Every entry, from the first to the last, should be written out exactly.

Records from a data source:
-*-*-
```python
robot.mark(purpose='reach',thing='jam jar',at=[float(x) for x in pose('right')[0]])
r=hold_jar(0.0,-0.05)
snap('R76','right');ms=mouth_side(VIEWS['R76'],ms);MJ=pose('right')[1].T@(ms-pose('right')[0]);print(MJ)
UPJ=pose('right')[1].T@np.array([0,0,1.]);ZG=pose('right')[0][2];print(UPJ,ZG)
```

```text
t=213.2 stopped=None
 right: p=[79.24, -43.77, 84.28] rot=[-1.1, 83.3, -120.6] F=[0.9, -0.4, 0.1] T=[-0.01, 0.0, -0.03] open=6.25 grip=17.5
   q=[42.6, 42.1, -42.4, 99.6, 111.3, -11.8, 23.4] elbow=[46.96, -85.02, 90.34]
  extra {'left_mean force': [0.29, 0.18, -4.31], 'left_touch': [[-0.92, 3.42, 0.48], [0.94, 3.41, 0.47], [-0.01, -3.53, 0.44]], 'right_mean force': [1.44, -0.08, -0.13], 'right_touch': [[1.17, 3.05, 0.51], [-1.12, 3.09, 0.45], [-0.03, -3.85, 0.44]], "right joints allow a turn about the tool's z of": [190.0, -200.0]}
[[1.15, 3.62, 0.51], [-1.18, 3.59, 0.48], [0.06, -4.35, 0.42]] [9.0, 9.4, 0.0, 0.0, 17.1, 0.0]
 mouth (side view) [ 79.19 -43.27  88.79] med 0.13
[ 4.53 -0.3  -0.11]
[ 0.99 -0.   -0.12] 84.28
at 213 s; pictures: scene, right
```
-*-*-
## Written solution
```python
robot.mark(purpose='reach',thing='jam jar',at=[float(x) for x in pose('right')[0]])
r=hold_jar(0.0,-0.05)
snap('R76','right');ms=mouth_side(VIEWS['R76'],ms);MJ=pose('right')[1].T@(ms-pose('right')[0]);print(MJ)
UPJ=pose('right')[1].T@np.array([0,0,1.]);ZG=pose('right')[0][2];print(UPJ,ZG)
```

```text
t=213.2 stopped=None
 right: p=[79.24, -43.77, 84.28] rot=[-1.1, 83.3, -120.6] F=[0.9, -0.4, 0.1] T=[-0.01, 0.0, -0.03] open=6.25 grip=17.5
   q=[42.6, 42.1, -42.4, 99.6, 111.3, -11.8, 23.4] elbow=[46.96, -85.02, 90.34]
  extra {'left_mean force': [0.29, 0.18, -4.31], 'left_touch': [[-0.92, 3.42, 0.48], [0.94, 3.41, 0.47], [-0.01, -3.53, 0.44]], 'right_mean force': [1.44, -0.08, -0.13], 'right_touch': [[1.17, 3.05, 0.51], [-1.12, 3.09, 0.45], [-0.03, -3.85, 0.44]], "right joints allow a turn about the tool's z of": [190.0, -200.0]}
[[1.15, 3.62, 0.51], [-1.18, 3.59, 0.48], [0.06, -4.35, 0.42]] [9.0, 9.4, 0.0, 0.0, 17.1, 0.0]
 mouth (side view) [ 79.19 -43.27  88.79] med 0.13
[ 4.53 -0.3  -0.11]
[ 0.99 -0.   -0.12] 84.28
at 213 s; pictures: scene, right
```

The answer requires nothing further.